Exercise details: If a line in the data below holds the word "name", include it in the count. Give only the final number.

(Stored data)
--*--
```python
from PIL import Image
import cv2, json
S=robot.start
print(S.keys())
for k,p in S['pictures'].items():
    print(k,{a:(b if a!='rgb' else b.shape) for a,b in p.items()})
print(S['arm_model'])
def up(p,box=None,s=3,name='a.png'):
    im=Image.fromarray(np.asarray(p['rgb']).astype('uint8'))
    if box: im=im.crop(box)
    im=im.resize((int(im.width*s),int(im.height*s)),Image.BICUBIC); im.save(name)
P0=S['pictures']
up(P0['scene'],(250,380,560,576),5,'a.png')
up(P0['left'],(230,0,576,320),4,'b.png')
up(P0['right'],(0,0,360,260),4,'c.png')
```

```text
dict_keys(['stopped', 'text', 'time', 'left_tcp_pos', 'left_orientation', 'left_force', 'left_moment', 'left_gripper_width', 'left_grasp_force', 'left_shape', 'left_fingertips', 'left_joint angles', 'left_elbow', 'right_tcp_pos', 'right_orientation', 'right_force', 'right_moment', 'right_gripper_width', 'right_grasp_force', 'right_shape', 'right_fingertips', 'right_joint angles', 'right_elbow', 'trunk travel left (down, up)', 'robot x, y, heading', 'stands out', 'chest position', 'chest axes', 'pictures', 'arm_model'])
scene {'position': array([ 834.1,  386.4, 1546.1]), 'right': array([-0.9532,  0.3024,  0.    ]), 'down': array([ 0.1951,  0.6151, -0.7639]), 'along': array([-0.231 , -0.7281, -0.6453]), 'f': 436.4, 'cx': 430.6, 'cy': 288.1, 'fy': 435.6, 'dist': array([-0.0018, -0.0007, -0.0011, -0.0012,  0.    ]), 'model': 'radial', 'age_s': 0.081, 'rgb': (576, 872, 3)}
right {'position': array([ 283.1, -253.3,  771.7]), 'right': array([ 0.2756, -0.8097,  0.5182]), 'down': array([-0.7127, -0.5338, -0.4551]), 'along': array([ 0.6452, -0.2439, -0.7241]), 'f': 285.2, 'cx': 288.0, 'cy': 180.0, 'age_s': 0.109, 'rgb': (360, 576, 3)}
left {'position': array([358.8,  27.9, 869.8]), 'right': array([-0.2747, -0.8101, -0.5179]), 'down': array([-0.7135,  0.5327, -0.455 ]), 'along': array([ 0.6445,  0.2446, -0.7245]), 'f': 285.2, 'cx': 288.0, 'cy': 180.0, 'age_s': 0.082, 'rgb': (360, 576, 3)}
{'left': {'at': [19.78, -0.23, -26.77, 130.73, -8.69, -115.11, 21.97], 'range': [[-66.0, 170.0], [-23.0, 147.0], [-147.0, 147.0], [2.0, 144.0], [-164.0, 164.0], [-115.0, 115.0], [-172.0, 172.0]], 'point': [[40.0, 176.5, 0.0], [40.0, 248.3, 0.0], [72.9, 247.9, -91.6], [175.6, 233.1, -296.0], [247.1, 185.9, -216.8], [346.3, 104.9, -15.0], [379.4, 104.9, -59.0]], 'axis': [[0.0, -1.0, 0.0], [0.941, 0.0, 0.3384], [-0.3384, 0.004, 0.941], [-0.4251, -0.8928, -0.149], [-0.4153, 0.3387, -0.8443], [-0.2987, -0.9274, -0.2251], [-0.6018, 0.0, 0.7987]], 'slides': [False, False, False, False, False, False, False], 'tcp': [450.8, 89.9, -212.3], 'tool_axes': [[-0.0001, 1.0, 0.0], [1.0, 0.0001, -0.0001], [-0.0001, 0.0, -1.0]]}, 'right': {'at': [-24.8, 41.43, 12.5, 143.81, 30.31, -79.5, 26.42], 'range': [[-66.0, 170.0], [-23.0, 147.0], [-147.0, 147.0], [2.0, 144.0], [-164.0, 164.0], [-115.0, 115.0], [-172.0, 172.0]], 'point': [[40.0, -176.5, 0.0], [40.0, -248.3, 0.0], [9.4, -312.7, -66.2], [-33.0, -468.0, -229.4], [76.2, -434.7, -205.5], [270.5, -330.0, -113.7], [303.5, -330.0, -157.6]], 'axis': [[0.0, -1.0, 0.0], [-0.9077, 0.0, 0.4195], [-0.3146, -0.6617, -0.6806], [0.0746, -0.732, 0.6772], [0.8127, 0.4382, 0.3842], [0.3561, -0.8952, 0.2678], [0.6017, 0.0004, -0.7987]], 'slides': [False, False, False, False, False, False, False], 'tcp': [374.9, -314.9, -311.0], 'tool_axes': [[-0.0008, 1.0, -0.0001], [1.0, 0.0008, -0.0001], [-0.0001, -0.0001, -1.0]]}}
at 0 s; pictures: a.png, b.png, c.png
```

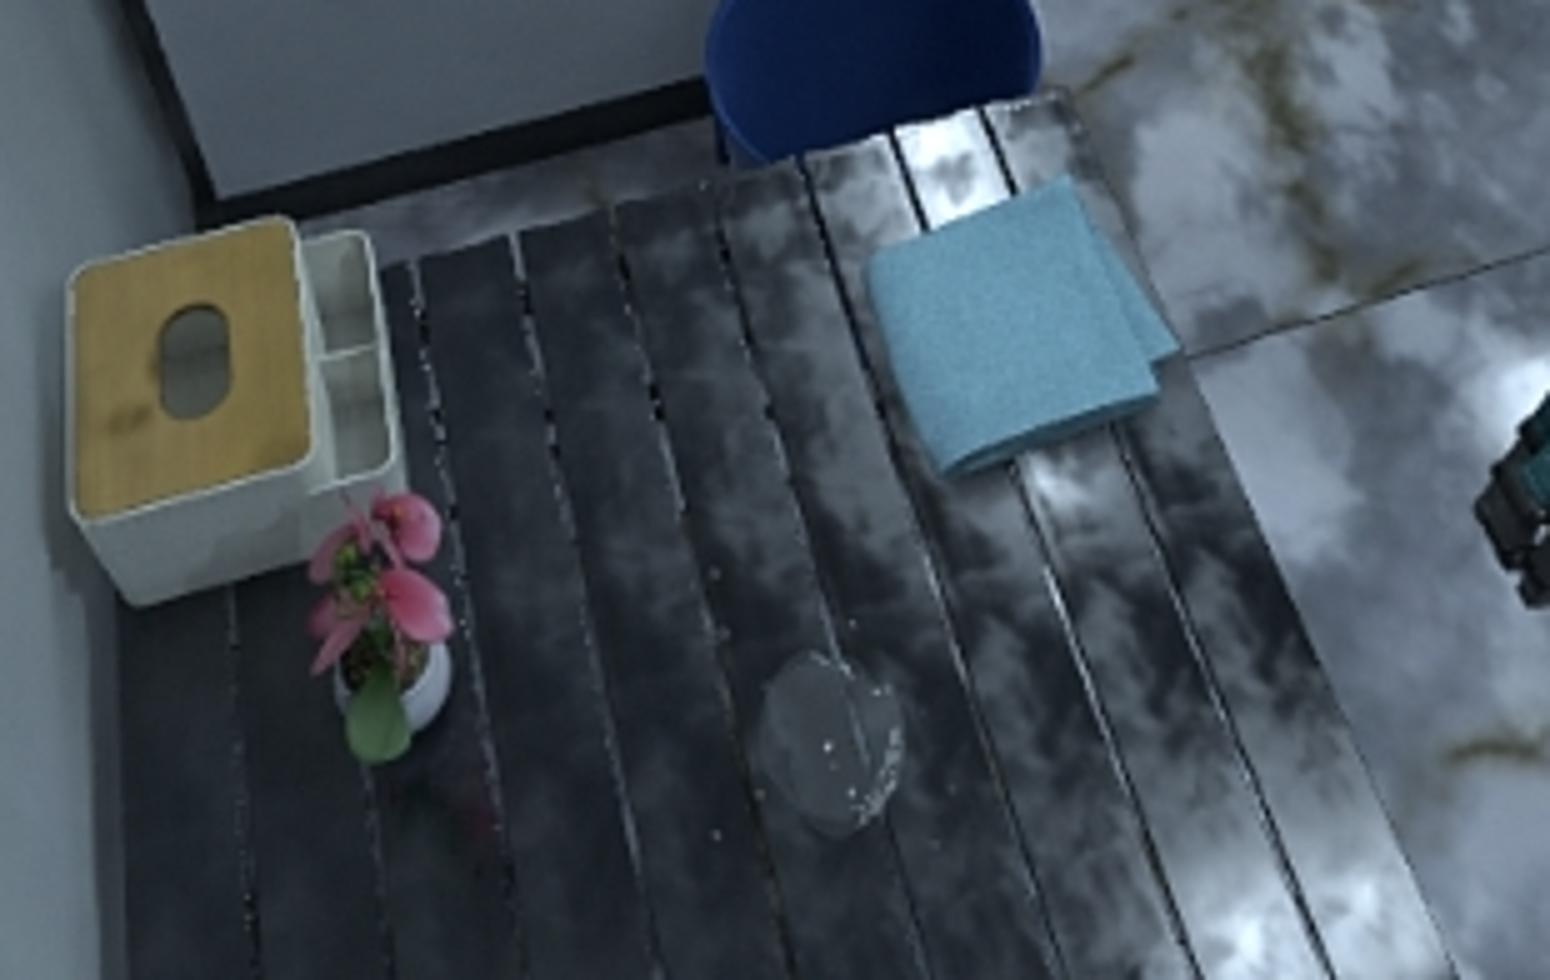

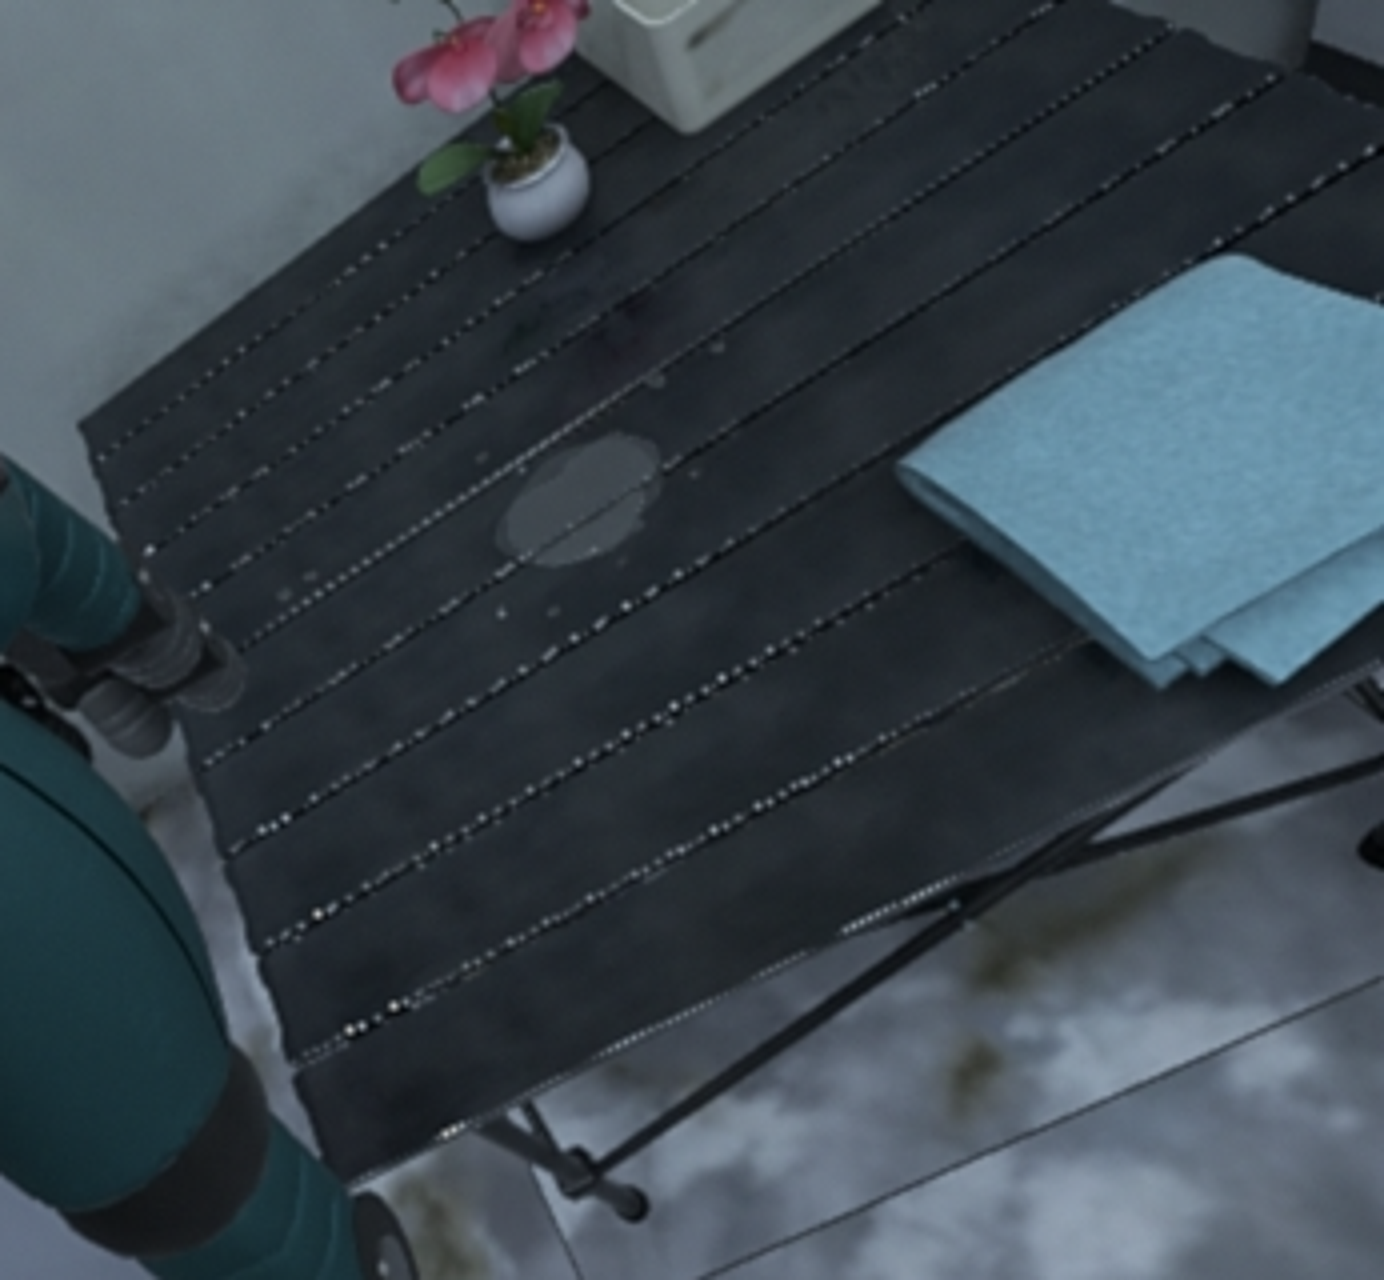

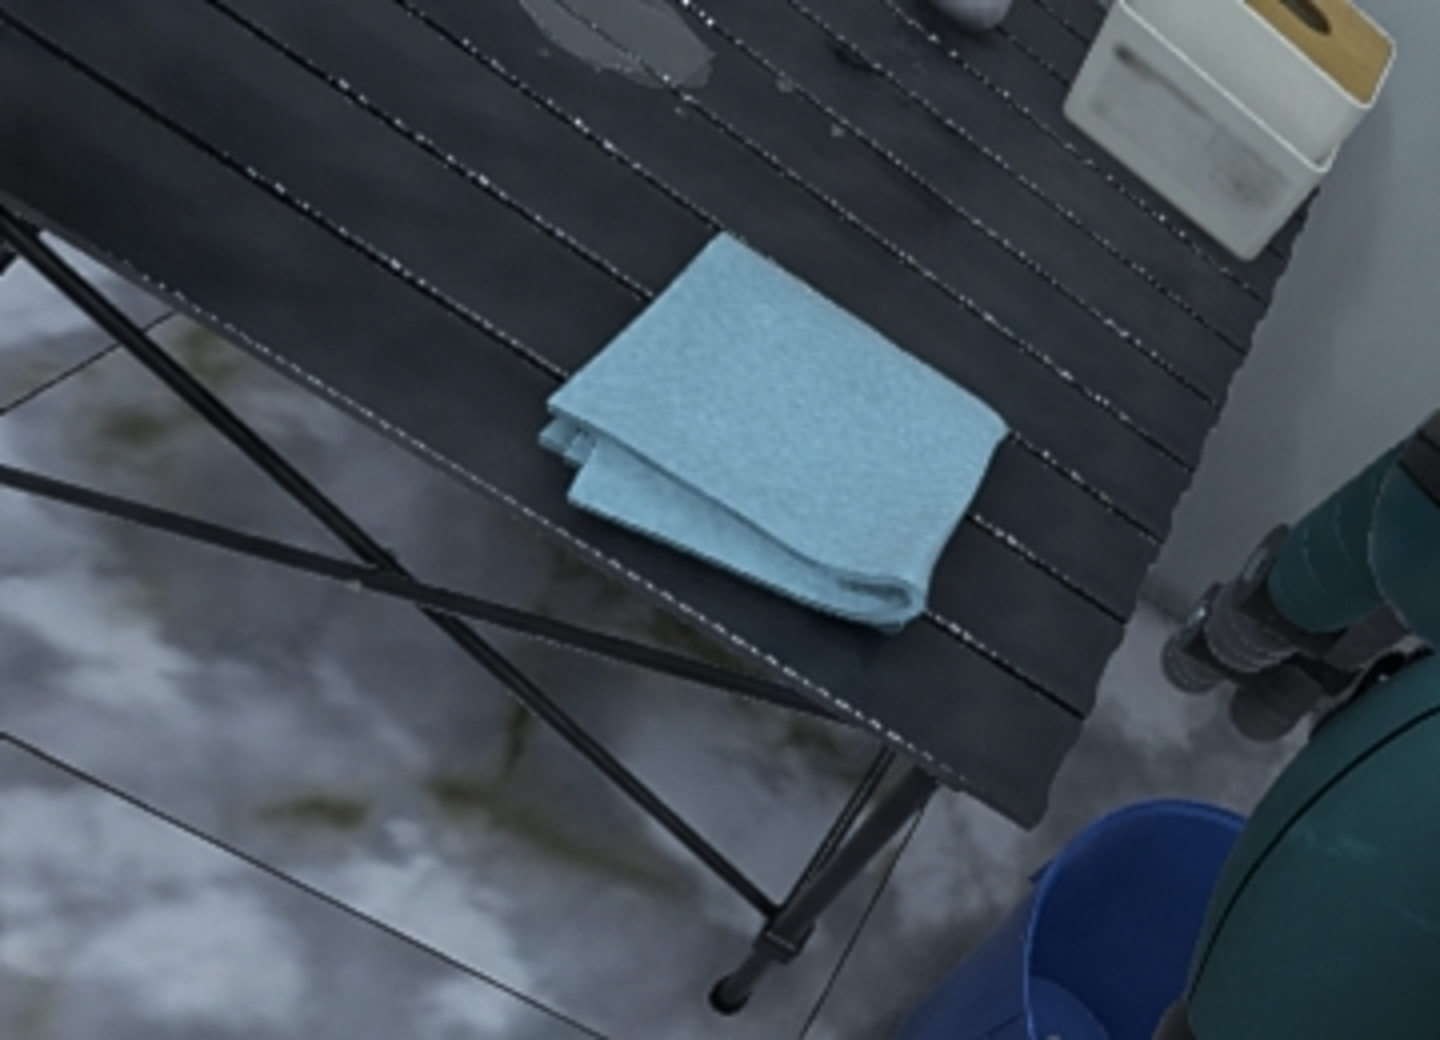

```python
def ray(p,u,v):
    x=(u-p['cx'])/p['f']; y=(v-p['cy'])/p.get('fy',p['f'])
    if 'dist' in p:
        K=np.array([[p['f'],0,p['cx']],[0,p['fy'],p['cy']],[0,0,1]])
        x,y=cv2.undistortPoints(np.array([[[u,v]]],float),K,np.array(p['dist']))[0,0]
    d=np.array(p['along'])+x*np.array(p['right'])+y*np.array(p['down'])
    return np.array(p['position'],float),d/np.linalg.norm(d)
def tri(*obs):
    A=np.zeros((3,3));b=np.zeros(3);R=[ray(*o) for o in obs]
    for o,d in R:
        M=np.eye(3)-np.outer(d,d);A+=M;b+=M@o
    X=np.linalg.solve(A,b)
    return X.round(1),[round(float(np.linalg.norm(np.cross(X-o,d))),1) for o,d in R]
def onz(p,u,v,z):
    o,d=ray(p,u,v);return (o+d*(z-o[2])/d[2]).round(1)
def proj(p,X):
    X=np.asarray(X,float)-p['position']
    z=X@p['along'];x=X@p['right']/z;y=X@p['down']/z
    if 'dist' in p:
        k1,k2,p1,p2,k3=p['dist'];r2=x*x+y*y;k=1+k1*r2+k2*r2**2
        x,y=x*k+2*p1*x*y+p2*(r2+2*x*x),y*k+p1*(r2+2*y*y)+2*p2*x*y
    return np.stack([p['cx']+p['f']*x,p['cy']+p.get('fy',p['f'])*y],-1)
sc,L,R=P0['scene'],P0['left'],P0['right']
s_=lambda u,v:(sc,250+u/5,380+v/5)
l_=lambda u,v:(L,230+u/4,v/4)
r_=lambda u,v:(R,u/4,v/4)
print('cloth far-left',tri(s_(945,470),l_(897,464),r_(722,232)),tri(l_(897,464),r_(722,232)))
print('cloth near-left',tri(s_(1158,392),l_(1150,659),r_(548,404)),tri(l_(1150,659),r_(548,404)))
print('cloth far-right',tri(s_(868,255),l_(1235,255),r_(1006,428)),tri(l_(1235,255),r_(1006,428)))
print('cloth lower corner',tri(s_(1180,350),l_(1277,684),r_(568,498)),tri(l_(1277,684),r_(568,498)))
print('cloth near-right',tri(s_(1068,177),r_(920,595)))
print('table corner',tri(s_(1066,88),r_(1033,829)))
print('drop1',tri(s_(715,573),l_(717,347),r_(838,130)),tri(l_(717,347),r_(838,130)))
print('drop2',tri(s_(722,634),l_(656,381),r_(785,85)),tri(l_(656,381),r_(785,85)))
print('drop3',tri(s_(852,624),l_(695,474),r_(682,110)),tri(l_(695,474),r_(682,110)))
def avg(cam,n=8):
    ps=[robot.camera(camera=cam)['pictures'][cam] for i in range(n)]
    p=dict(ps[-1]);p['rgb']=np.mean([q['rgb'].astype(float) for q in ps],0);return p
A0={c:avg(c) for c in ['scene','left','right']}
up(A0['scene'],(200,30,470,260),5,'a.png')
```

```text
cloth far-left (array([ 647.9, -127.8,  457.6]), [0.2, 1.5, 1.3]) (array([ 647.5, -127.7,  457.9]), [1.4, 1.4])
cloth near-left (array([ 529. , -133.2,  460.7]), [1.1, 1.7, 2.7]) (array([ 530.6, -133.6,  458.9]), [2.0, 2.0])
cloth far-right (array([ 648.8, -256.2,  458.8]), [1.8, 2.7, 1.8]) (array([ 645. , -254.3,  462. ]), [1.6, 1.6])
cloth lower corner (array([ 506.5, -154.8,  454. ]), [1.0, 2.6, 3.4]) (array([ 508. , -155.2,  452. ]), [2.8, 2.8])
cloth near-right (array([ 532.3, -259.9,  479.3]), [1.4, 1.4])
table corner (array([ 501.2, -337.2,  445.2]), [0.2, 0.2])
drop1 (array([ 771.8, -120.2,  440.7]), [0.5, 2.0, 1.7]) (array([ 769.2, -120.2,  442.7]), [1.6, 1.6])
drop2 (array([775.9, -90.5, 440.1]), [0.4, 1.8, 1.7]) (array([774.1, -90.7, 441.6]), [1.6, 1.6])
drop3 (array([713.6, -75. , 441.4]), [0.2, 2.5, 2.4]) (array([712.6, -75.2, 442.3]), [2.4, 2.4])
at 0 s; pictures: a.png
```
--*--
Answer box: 2